Кипяток стоит двадцать центов.
Петр открывает бумажник, внутри две фотографии. Две фотографии в открытом бумажнике, лежащем на столе.
Две девочки.
Большие глаза. Серьезные.
Длинные волосы.
Темнеет, мы идем домой. В магазинчике рядом с Сибиллой мы покупаем сосиски для хот-догов. Сегодня Сибилла голая, тело твердое и блестит. На полках позади нее — плетки и острые серебристые предметы, пыльные коробки с играми «Прелюдия» и «Игра для смелых». Округлый бугорок между ее ног совершенно гладок. Бежевые глазные яблоки смотрят сверху вниз из-за густых длинных ресниц.

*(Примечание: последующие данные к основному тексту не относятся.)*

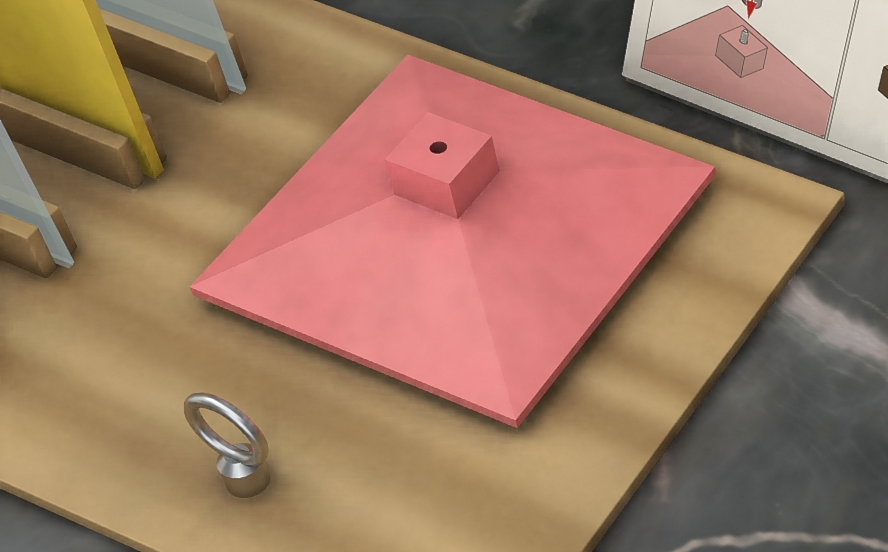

Мы стоим рядом у магазинчика, Петр покупает две пачки сосисок и варит их у меня дома, пока они не лопаются, став удивительно толстыми. Я жду, сидя на кухонном стуле. Кетчупа у меня нет, в холодильнике почти пусто, и срок годности горчицы истек 3 марта 1999 года. Петр хочет приправить сосиски. Я протягиваю ему перечницу. Получается вкусно. Позже вечером Петр обнаруживает на машине квитанцию о штрафе за неправильную парковку, хотя сегодня воскресенье. У него озадаченный вид, но когда он гладит меня по щеке, я чувствую его шершавую ладонь, и он едет домой или куда-то еще, а я долго сижу у кухонного стола. Открываю цветочный сверток. Это роза в горшке. Красная. Я ставлю горшок посреди стола. Он черный, пластмассовый. Это первое растение у меня дома.
После я мою посуду.
18
Каталоги настаивают:
«Raspberry Sundae»
«Madame Jules Dessert»
«Bowl of Beauty»
Малиновый пломбир, десерт мадам Жюль и чаши красоты. Под ворохом неиспользованных бланков заказа, сохранившихся с прошлых лет. Это пионы, но удивительно похожие на розы, широкие, с бесчисленными лепестками разных оттенков, семь цветов на стебель.
Первый в мире лунно-желтый пион называется «Хуан Цзинь Лунь», золотое колесо, «редкий сорт, доступный специалистам», он светится, светло-желтый, полупрозрачный.